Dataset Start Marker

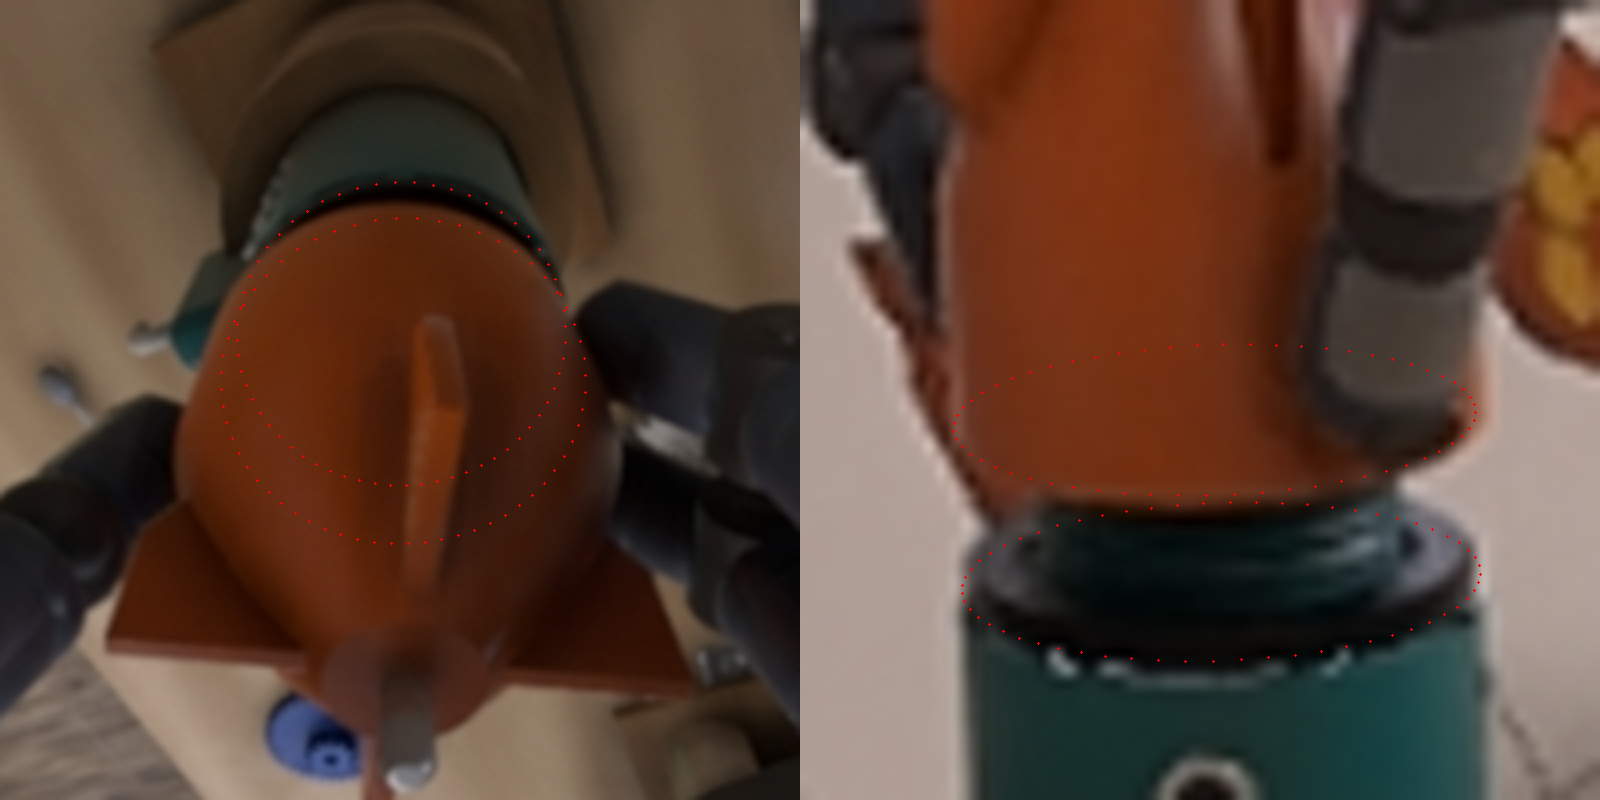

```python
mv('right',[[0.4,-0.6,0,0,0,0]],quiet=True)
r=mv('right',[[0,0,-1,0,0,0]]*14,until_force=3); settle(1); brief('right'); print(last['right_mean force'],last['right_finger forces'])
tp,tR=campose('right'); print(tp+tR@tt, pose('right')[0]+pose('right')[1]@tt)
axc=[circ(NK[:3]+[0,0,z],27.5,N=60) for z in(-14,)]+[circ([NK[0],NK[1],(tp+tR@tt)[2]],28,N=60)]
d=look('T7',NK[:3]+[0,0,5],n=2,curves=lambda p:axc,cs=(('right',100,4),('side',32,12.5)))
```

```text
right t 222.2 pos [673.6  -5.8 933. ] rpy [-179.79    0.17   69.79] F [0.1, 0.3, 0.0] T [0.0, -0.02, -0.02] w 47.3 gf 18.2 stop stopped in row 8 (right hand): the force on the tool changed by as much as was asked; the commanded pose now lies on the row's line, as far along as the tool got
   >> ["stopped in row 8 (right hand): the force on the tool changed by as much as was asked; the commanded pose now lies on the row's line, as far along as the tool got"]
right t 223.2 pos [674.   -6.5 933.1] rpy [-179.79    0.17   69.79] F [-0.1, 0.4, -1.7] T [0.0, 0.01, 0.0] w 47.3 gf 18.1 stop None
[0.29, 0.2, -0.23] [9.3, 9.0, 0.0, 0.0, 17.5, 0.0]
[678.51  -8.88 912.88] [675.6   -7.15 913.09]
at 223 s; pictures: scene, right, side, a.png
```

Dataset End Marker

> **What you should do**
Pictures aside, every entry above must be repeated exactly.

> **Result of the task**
```python
mv('right',[[0.4,-0.6,0,0,0,0]],quiet=True)
r=mv('right',[[0,0,-1,0,0,0]]*14,until_force=3); settle(1); brief('right'); print(last['right_mean force'],last['right_finger forces'])
tp,tR=campose('right'); print(tp+tR@tt, pose('right')[0]+pose('right')[1]@tt)
axc=[circ(NK[:3]+[0,0,z],27.5,N=60) for z in(-14,)]+[circ([NK[0],NK[1],(tp+tR@tt)[2]],28,N=60)]
d=look('T7',NK[:3]+[0,0,5],n=2,curves=lambda p:axc,cs=(('right',100,4),('side',32,12.5)))
```

```text
right t 222.2 pos [673.6  -5.8 933. ] rpy [-179.79    0.17   69.79] F [0.1, 0.3, 0.0] T [0.0, -0.02, -0.02] w 47.3 gf 18.2 stop stopped in row 8 (right hand): the force on the tool changed by as much as was asked; the commanded pose now lies on the row's line, as far along as the tool got
   >> ["stopped in row 8 (right hand): the force on the tool changed by as much as was asked; the commanded pose now lies on the row's line, as far along as the tool got"]
right t 223.2 pos [674.   -6.5 933.1] rpy [-179.79    0.17   69.79] F [-0.1, 0.4, -1.7] T [0.0, 0.01, 0.0] w 47.3 gf 18.1 stop None
[0.29, 0.2, -0.23] [9.3, 9.0, 0.0, 0.0, 17.5, 0.0]
[678.51  -8.88 912.88] [675.6   -7.15 913.09]
at 223 s; pictures: scene, right, side, a.png
```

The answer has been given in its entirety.